Rep. Janel Brandtjen, R-Menomonee Falls, on Friday said the Democrats who run Milwaukee’s Elections Commission “ are not my friends.”
“If I did not know better, and I’m not really good at being a victim, I think this is more a case of some people trying to get some revenge,” Brandtjen said.
Milwaukee’s mayor on Thursday fired the city’s deputy elections director, Kimberly Zapata, after he said she admitted to ordering three fake military ballots and sending them to Brandtjen.
“These are the same people who I’ve [filed] open records requests on for [The Center for Tech and Civic Life] for at least 18 months,” Brandtjen explained. “Why would she risk her job, her pension, embarrassment, jail? All she had to do is pick up the phone and tell me this.”

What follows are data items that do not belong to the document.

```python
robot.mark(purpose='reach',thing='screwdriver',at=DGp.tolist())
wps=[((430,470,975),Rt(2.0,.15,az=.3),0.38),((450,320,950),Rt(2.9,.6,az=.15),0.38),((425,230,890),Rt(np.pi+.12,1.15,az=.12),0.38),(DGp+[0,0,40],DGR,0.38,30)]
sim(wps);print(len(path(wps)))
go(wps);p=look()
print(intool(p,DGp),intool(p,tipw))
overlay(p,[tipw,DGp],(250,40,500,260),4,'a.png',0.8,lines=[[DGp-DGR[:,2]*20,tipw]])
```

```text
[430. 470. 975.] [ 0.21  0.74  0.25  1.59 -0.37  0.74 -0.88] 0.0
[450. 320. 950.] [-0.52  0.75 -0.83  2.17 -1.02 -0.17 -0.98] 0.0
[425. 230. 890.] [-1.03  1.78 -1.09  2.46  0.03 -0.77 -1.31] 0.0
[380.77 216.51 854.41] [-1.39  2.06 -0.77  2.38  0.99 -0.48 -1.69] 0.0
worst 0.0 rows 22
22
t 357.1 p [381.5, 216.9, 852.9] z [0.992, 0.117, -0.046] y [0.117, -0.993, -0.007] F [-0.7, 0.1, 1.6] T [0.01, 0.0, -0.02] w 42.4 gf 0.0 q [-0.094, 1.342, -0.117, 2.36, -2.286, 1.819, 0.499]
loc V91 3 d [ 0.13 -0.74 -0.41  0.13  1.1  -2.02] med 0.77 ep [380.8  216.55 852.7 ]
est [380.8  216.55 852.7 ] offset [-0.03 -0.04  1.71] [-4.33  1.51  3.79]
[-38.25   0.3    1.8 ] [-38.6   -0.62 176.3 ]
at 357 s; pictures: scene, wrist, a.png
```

Brandtjen added that she didn’t know Wisconsin’s MyVote system had a military ballot loophole until she got the ballots. Wisconsin law doesn’t require military members to register to vote or submit any form of photo ID in order to get a ballot.
Brandtjen said it’s not only disgusting that the woman allegedly faked military ballots, what she called stolen valor. She said it’s one more example of how the state’s voter system is open to the opportunity for voter fraud.
A Racine County man, Harry Wait, is facing charges there after he admitted to requesting ballots back in July for Wisconsin’s Assembly Speaker and Racine’s mayor. Brandtjen said another state lawmaker had someone request his primary ballot as well. And there are the unanswered questions about the Zuckerbucks, Democracy in the Park, and indefinitely confined voters that Brandtjen has been investigating since last year.
“Unfortunately, what we’ve seen so far, it’s literally as if someone has gone through our election laws and said ‘These are the loopholes we’re going to take advantage of,’,” Brandtjen added.
She said Wisconsin’s election loopholes and unanswered questions won’t be resolved until Republican lawmakers in Madison take action, hopefully with a new Republican governor after next week’s elections.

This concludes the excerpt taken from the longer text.